Wichtig sind auch die Untersuchungen. Allen Patienten werden vor Beginn und am Ende des Trainings Haarproben genommen und auf das Stresshormon Cortisol hin untersucht, damit die Werte verglichen werden können. Zudem stehen am Anfang und am Ende ein Belastungs-EKG und umfangreiche Fragebögen zum gesundheitlichen Befinden aller Teilnehmer. „Wir wollen Veränderungen wissenschaftlich dokumentieren“, sagt Peter Ong. Die Studienergebnisse werden frühestens im Herbst vorliegen. Nach den Sommerferien soll noch eine vierte Humorgruppe starten, damit am Ende die Werte für rund 40 Patienten vorliegen. „Die Studie soll schließlich auch aussagekräftig sein“, so der Oberarzt.

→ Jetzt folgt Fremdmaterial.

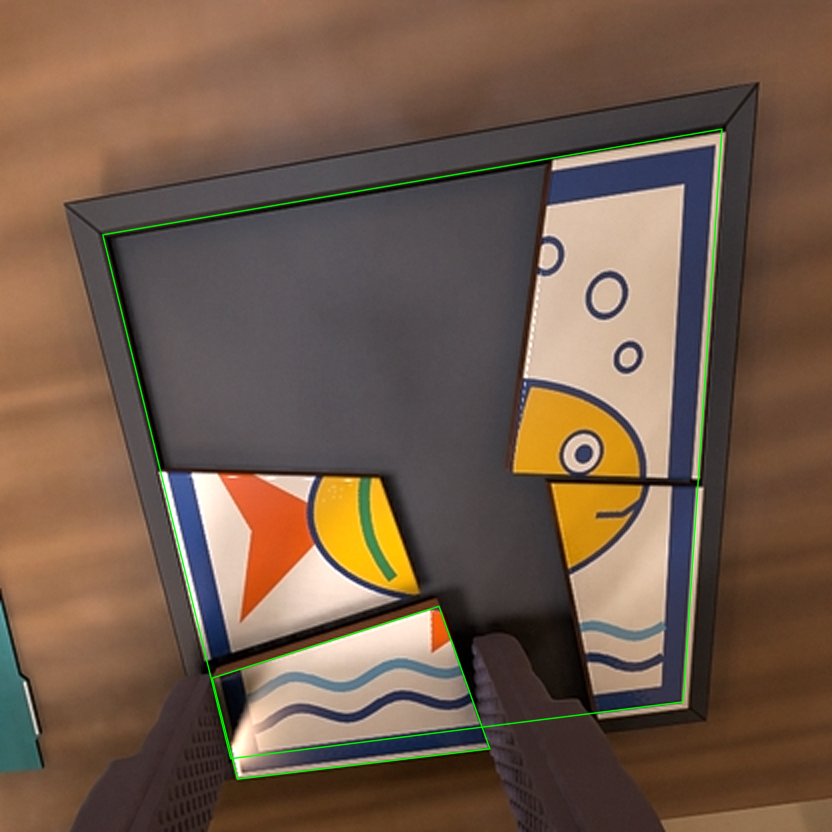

Die Frauen sitzen inzwischen im Kreis, jede erzählt, was sie aus den Sitzungen der vergangenen Wochen mitgenommen hat. Für Marieluise Pietrzok aus Plüderhausen steht das Ergebnis nach der siebten und letzten Gruppensitzung schon fest: „Ich bin kein trübsinniger Mensch, aber das Training hat mir geholfen, den Humor auch in schwierigen Situationen zu bewahren.“ Die 67-Jährige hat drei Herzkatheter gelegt bekommen und leidet noch immer an hohem Blutdruck. Auch die Stuttgarterin Lilo Herthneck kommt zu dem Schluss: „Wenn ich die Dinge gelassener nehme, kann ich mit meinen verengten Herzkranzgefäßen besser leben.“ Irena Paszek berichtet, dass sie auf einer Tausend-Kilometer-Autofahrt die Witz-CD, die alle Teilnehmerinnen im Kurs bekommen haben, angehört und einige Witze auch ins Polnische übersetzt habe. Daraufhin erzählt eine andere Teilnehmerin ihren neuesten Witz. „Was ist der Unterschied zwischen einer russischen Hochzeit und einer russischen Beerdigung? Ein Besoffener weniger.“ Die Frauen lachen.